A hybrid workshop on supporting the development of a planetary community in Africa has taken place successfully, implementing the first step in Europlanet’s Global Collaboration and Development Strategy, published in December 2020. Europe’s main annual gathering of planetary scientists, the Europlanet Science Congress (EPSC), held virtually in 2020 and 2021, has developed a successful and robust model for holding online conferences using a combination of asynchronous scientific presentations and discussion supported by a programme of live events. Multiple presentations and splinter sessions relating to Europlanet 2024 RI were held at the EPSC virtual meetings, and high-level sessions were attended by Members of the European Parliament, representatives of space agencies and the European Commission, and (importantly) industry. 

Fostering links between industry and academia is a priority for Europlanet 2024 RI and has proved particularly challenging without opportunities for face-to-face networking.

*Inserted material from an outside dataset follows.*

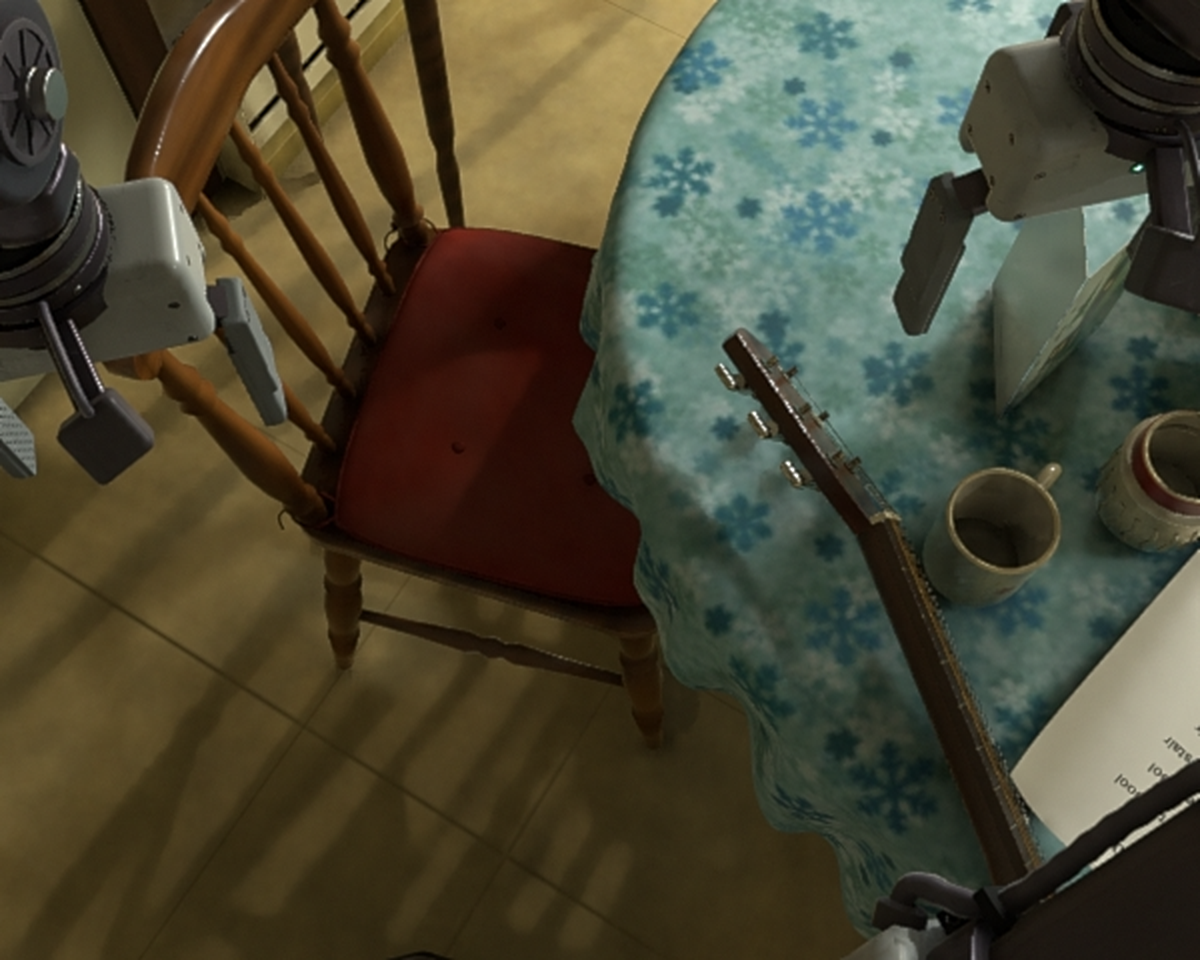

However, the Europlanet Society’s ten Regional Hubs have supported development of a database of industry with an interest in planetary science, and this has laid solid foundations for industry engagement as restrictions begin to ease. 

The wider societal pressures of the pandemic, from financial restrictions to mental health, mean that early career researchers are currently in particular need of support. The bursaries, training schools, internships and mentoring services provided by Europlanet 2024 RI are more important than ever in alerting early careers to opportunities, and helping them develop skills and build their network of contacts. A mentorship programme, launched in August 2020, now involves 28 mentor-mentee pairs and has already resulted in a paper and two mentees finding new positions. 

Europlanet 2024 RI’s other main innovation, a network of 16 small-scale telescopes in Europe and beyond, was established in June 2020. Through an open call, amateur and professional astronomers can apply for time to carry out observational campaigns, either by visiting the telescope or (for 14 facilities) through remote access. Eight projects have taken place to date, with two thirds led by women from under-represented countries. 

All data collected using the Europlanet Telescope Network will be open access and two scientific articles resulting from the network have already been published. An observational alert system has also been implemented for planetary targets requiring a rapid response, enabling amateur astronomers to contribute scientifically valuable data. The alerts, which are followed by over 200 active observers, have resulted in publications, including on storm activity in Saturn’s north polar region and in Jupiter’s south temperate belt. More widely, collaborations stimulated through Europlanet 2024 RI, and involving its beneficiaries, have led to a number of successful proposals for new projects funded through the European Commission and national agencies. From the development of ML tools to mobilising researchers in Africa, these external projects act as multipliers for the impact of Europlanet 2024 RI in many different communities. 

Overall, Europlanet 2024 RI is largely on track to meet its expected impacts. The world has changed since we met in Windsor; the pandemic has led to innovations that support widening participation and reduced carbon footprints, but has also highlighted areas where face-to-face contact remains important. As we approach the halfway point of the project, with more time elapsing for case studies to emerge, we look forward to developing a more robust understanding of these impacts, and using lessons learned to build a sustainable research infrastructure for planetary science. 

Europlanet 2024 RI has received funding from the European Union’s Horizon 2020 research and innovation programme under grant agreement No 871149.